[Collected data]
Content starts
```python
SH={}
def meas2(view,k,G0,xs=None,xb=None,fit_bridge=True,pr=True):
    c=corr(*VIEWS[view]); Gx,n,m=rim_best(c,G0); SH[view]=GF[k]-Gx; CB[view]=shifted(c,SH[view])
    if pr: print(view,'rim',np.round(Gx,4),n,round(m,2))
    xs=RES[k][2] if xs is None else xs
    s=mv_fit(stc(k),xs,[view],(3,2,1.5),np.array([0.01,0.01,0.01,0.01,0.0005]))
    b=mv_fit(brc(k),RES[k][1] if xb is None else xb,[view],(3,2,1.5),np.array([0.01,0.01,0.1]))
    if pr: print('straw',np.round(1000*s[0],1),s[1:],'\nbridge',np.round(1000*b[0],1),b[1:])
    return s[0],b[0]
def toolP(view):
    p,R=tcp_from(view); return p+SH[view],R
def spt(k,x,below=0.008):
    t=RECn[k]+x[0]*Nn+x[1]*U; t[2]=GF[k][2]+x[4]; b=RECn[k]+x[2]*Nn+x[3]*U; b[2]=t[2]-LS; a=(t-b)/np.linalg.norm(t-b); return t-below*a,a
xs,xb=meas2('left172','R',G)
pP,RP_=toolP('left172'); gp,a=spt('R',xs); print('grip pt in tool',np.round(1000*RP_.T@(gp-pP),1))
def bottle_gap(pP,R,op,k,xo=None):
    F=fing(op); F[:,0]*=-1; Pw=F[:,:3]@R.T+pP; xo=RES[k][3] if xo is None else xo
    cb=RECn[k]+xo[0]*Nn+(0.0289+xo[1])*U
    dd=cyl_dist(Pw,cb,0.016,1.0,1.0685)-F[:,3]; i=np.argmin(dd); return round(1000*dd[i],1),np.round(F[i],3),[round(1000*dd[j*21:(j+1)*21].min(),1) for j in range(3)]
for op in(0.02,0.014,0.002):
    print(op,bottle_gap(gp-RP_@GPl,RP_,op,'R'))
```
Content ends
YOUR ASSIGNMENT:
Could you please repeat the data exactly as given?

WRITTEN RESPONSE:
```python
SH={}
def meas2(view,k,G0,xs=None,xb=None,fit_bridge=True,pr=True):
    c=corr(*VIEWS[view]); Gx,n,m=rim_best(c,G0); SH[view]=GF[k]-Gx; CB[view]=shifted(c,SH[view])
    if pr: print(view,'rim',np.round(Gx,4),n,round(m,2))
    xs=RES[k][2] if xs is None else xs
    s=mv_fit(stc(k),xs,[view],(3,2,1.5),np.array([0.01,0.01,0.01,0.01,0.0005]))
    b=mv_fit(brc(k),RES[k][1] if xb is None else xb,[view],(3,2,1.5),np.array([0.01,0.01,0.1]))
    if pr: print('straw',np.round(1000*s[0],1),s[1:],'\nbridge',np.round(1000*b[0],1),b[1:])
    return s[0],b[0]
def toolP(view):
    p,R=tcp_from(view); return p+SH[view],R
def spt(k,x,below=0.008):
    t=RECn[k]+x[0]*Nn+x[1]*U; t[2]=GF[k][2]+x[4]; b=RECn[k]+x[2]*Nn+x[3]*U; b[2]=t[2]-LS; a=(t-b)/np.linalg.norm(t-b); return t-below*a,a
xs,xb=meas2('left172','R',G)
pP,RP_=toolP('left172'); gp,a=spt('R',xs); print('grip pt in tool',np.round(1000*RP_.T@(gp-pP),1))
def bottle_gap(pP,R,op,k,xo=None):
    F=fing(op); F[:,0]*=-1; Pw=F[:,:3]@R.T+pP; xo=RES[k][3] if xo is None else xo
    cb=RECn[k]+xo[0]*Nn+(0.0289+xo[1])*U
    dd=cyl_dist(Pw,cb,0.016,1.0,1.0685)-F[:,3]; i=np.argmin(dd); return round(1000*dd[i],1),np.round(F[i],3),[round(1000*dd[j*21:(j+1)*21].min(),1) for j in range(3)]
for op in(0.02,0.014,0.002):
    print(op,bottle_gap(gp-RP_@GPl,RP_,op,'R'))
```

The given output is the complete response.